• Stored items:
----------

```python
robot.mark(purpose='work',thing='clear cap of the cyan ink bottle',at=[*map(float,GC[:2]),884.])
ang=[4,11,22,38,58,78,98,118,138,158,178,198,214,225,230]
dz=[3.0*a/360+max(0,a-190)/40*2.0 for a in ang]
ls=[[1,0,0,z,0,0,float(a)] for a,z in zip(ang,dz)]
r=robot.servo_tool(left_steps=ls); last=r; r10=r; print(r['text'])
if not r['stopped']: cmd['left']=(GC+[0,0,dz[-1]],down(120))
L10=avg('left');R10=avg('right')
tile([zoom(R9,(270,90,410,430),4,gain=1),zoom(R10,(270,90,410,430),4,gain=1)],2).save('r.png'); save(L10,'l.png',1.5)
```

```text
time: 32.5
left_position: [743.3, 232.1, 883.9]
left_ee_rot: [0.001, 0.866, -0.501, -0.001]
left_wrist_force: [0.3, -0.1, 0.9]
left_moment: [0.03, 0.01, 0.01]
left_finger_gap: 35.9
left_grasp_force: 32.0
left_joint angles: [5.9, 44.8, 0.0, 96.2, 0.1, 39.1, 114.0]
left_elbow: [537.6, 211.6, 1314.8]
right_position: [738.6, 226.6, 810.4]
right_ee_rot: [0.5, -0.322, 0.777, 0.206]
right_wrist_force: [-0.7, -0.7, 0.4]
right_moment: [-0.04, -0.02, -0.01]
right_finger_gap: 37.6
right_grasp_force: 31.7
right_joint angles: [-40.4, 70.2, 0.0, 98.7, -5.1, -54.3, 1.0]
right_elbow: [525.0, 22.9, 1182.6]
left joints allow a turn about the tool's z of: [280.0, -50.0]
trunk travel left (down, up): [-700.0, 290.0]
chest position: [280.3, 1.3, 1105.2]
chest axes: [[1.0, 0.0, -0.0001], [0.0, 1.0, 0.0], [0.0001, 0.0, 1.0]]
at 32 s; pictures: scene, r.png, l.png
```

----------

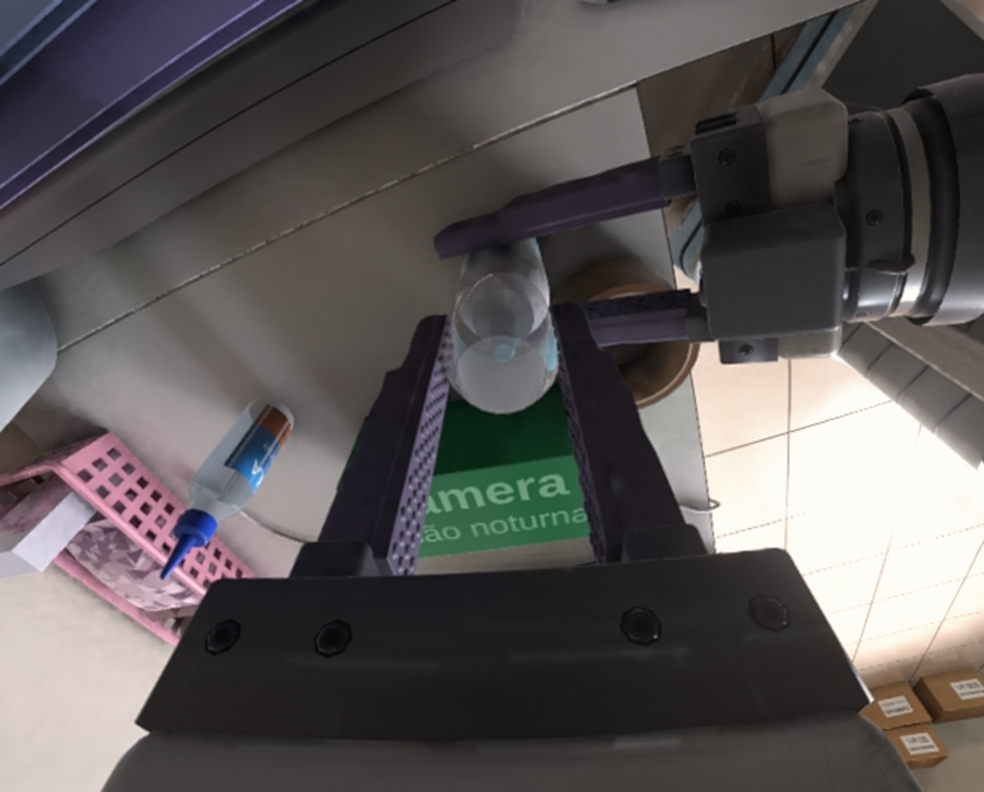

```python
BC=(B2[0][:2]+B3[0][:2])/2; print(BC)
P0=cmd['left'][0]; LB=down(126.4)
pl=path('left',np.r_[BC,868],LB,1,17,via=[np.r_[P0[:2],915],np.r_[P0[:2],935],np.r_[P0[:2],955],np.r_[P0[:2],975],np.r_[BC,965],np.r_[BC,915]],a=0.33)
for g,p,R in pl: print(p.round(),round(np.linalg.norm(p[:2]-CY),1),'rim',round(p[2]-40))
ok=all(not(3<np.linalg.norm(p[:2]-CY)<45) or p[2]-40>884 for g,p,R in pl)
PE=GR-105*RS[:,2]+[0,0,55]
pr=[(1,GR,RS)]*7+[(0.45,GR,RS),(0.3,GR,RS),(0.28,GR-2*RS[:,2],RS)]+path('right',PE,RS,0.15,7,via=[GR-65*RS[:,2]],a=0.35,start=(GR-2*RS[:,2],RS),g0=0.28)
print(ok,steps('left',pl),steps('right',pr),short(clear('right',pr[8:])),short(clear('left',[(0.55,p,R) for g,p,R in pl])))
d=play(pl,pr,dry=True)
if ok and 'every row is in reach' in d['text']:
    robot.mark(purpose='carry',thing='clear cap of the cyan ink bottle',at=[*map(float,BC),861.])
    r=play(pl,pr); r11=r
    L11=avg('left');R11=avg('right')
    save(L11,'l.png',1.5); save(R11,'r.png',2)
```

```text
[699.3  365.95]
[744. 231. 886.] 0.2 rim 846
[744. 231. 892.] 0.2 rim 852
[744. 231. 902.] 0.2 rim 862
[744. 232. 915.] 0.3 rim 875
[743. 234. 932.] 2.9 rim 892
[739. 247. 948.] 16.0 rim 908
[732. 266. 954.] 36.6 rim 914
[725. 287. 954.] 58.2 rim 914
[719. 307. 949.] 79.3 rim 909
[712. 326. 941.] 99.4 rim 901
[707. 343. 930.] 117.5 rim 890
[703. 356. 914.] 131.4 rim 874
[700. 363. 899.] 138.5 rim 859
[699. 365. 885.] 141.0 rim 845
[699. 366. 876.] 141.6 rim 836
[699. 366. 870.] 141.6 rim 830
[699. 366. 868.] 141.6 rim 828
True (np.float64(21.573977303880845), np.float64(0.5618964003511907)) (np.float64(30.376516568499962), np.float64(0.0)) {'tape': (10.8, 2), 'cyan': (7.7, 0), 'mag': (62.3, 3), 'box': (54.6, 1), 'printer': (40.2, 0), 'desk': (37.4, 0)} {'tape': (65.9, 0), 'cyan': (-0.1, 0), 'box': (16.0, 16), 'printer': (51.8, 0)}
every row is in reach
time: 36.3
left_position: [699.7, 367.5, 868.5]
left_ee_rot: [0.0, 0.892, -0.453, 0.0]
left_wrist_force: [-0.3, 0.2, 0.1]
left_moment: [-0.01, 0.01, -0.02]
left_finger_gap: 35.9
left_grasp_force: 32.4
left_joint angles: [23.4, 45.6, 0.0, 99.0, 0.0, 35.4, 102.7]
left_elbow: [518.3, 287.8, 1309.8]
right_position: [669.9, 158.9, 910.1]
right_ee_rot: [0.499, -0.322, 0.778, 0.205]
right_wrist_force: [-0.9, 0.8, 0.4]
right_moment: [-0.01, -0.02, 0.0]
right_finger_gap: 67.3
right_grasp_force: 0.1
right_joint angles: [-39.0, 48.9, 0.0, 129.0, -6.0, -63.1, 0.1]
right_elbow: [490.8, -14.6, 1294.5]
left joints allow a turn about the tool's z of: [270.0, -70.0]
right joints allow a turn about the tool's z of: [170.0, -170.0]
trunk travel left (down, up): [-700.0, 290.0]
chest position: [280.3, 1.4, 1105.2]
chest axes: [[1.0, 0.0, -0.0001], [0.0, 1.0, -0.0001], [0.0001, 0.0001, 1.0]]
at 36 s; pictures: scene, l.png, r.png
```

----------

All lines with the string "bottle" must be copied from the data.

robot.mark(purpose='work',thing='clear cap of the cyan ink bottle',at=[*map(float,GC[:2]),884.])
    robot.mark(purpose='carry',thing='clear cap of the cyan ink bottle',at=[*map(float,BC),861.])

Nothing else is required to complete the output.